L to R: Jeff Dean, Sagar Savla, Julie Cattiau, Sella Nevo, Lily Peng
Sagar Savla, a Product Manager at Google AI, took the stage to talk about Google's Live Transcribe app. Available in 70 languages currently, the app helps the deaf and hard-of-hearing communicate with others by transcribing speech in the real world to on-screen text. The app is developed using Google's ML models to ensure precision in its transcription. For example, the app can tell whether the user means to say “New Jersey” or “a new jersey” depending on the context of the sentence. Talking about the app and its development, Savla said that he had used it with his grandmother, who, despite being hard of hearing, was able to join in on the conversation using the Live Transcribe app in Gujarati.

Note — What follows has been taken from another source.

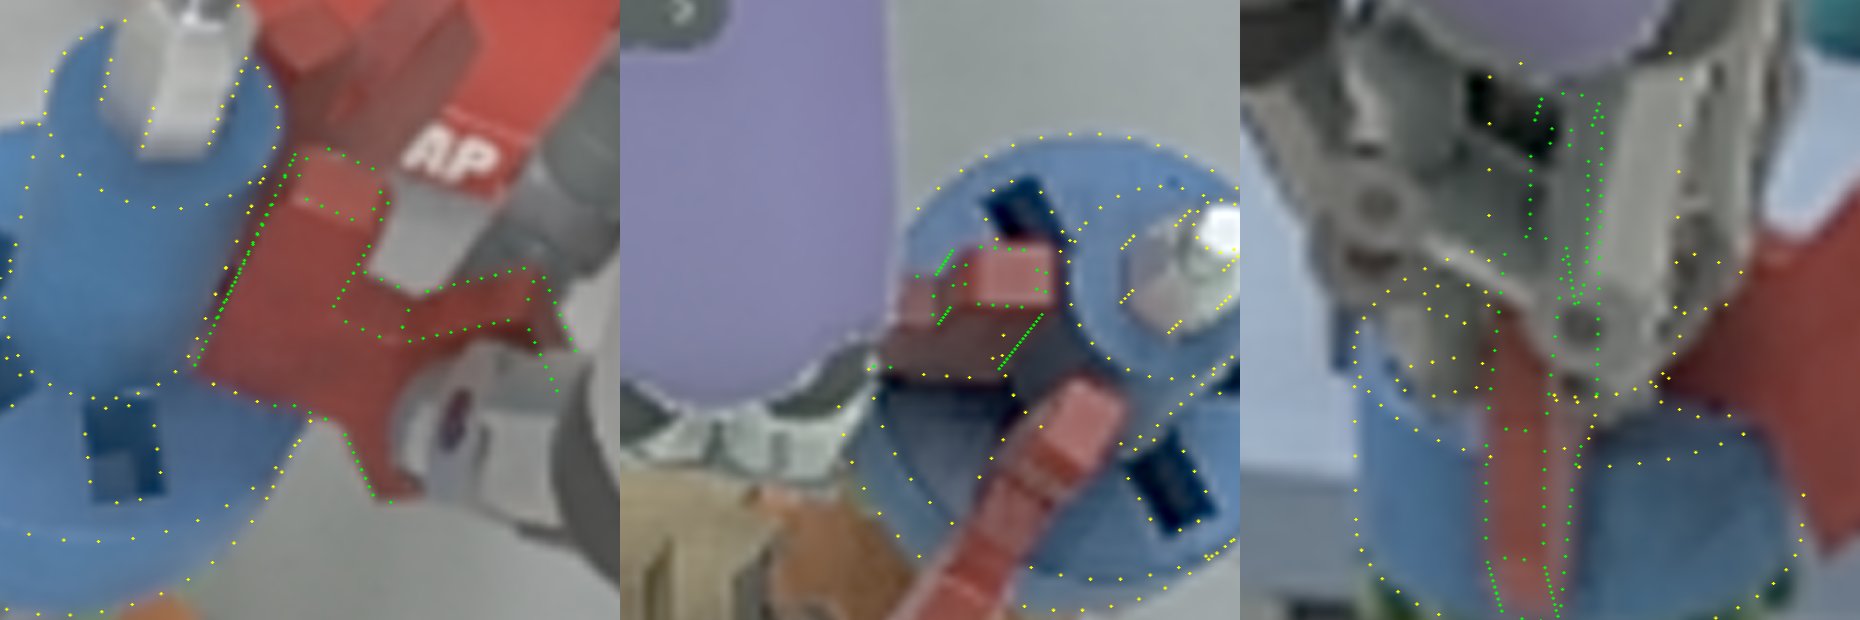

Julie Cattiau returned to the stage to talk about Project Euphonia, a Google initiative dedicated to building speech models that are trained to understand people with impaired speech. The initiative could in the future combine speech with computer vision, she said during her presentation. For example, people who suffer from speech impairments caused by neurological conditions could use gestures such as blinking to communicate with others. Cattiau said that the company's ML models are currently being trained to recognise more gestures.
Tarin Clanuwat, a Project Researcher at the ROIS-DS Center for Open Data in the Humanities, went on stage about an ancient cursive Japanese script called Kuzushiji. Although there are millions of books and over a billion historical documents recorded in Kuzushiji, less than 0.01 percent of the population can read it fluently today, she said during her presentation. She fears that this cultural heritage is currently at risk of becoming inaccessible in the future owing to disuse in modern texts.
Google says that Turin and her fellow researchers trained an ML model to recognise Kuzushiji characters and transcribe them into modern Japanese. According to Google, the model takes approximately two seconds to transcribe an entire page and roughly an hour to transcribe an entire book. According to test data, the model is currently capable of detecting about 2,300 character types with an average accuracy of 85 percent. Turin and her team are working towards improving the model in order to preserve the cultural heritage captured in Kuzushiji texts.
Google seems convinced it’s headed in the right direction when it comes to applying machine learning the right way for social causes. In the future, we can expect Google to take on more such projects, where neural networks are trained to understand data sets that hold keys and clues to hitherto insoluble problems in areas never tried before. At the same time, more and more developers and researchers should be able to incorporate Google’s open-source TensorFlow library in their projects as long as Google continues to provide support and reference material for it.